Without massive state help, EVs are a niche market for rich virtue signalers. And, come to think of it, that’s sort of what they are now, even with the help. A recent University of California at Berkeley study found that 90 percent of tax credits for electric cars go to people in the top income strata. Most EVs are brought by high earners who like the look and feel of a Tesla. And that’s fine. I don’t want to stop anyone from owning the car they prefer. I just don’t want to help pay for it.

Really, why would a middle-class family shun a perfectly good gas-powered car that can be fueled (most of the time) cheaply and driven virtually any distance, in any environment, and any time of the year? We don’t need lithium. We have the most efficient, affordable, portable, and useful form of energy. We have centuries’ worth of it waiting in the ground.

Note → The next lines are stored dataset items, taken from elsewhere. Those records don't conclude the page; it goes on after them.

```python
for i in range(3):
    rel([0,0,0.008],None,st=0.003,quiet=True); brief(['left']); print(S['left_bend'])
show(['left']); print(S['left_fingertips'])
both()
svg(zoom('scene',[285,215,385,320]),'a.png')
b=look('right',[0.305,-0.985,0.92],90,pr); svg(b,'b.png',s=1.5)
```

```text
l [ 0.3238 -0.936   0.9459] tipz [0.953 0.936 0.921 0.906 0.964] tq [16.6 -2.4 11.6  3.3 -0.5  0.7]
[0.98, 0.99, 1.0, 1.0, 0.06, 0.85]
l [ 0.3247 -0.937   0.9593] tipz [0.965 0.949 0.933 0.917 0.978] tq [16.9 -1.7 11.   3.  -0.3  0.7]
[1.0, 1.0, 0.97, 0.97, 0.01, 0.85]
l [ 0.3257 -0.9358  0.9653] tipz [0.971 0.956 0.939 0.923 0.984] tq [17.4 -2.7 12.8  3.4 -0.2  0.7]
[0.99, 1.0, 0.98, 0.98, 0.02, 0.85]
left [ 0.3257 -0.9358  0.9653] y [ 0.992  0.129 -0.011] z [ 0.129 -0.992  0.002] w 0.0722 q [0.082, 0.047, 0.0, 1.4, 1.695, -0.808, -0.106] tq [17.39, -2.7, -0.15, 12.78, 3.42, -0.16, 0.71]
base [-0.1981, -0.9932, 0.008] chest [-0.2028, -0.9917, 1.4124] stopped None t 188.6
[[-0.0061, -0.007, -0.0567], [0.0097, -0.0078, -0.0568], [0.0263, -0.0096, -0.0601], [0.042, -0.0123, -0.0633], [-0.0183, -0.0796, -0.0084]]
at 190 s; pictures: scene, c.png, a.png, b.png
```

Climate alarmists might believe EVs are necessary to save the planet. That’s fine. Using their standard, however, a bike is an innovation. Because even on their terms, the usefulness of EVs is highly debatable. Most of the energy that powers them is derived from fossil fuels. The manufacturing of an EV has a negligible positive benefit for the environment, if any.

And the fact is that if EVs were more efficient and saved us money, as enviros and politicians claim, consumers wouldn’t have to be compelled into using them and companies wouldn’t have to be bribed into producing them.

https://thefederalist.com/2023/06/29/electric-cars-are-an-expensive-scam/ 


How's that power grid now?

PSST...they use copper in them.



ZRX1200
2 years ago
We had a semi across the road getting work done on it Wednesday, so he unloaded his trailer. He was hauling a bunch of Lucid Motors cars. No I’d never heard of them, I could have sworn they were rebadged Kia Stingers……anyways I proceeded to fire up the Google machine, not the most favorable reviews, and the price hikes for the trim levels, HOLY GUACAMOLE Batman……I did feel better knowing that the upper models that have leather, have ethically sourced Napa leather. I was worried.
RayR
2 years ago
I like the way that "Joe Biden signed an executive order to “set a target” for half of all new vehicles sold in 2030 to be zero-emission". That's like when the Soviet Union set targets for auto, truck and bus production in their five-year plans.

So, the U.S. regime thinks the means of production needs to be controlled by the whims of the President and his bureaucratic state and not by the most basic principles of a capitalist order.

ZRX1200
2 years ago
That’s how scientific advancements happen, the stroke of a pen.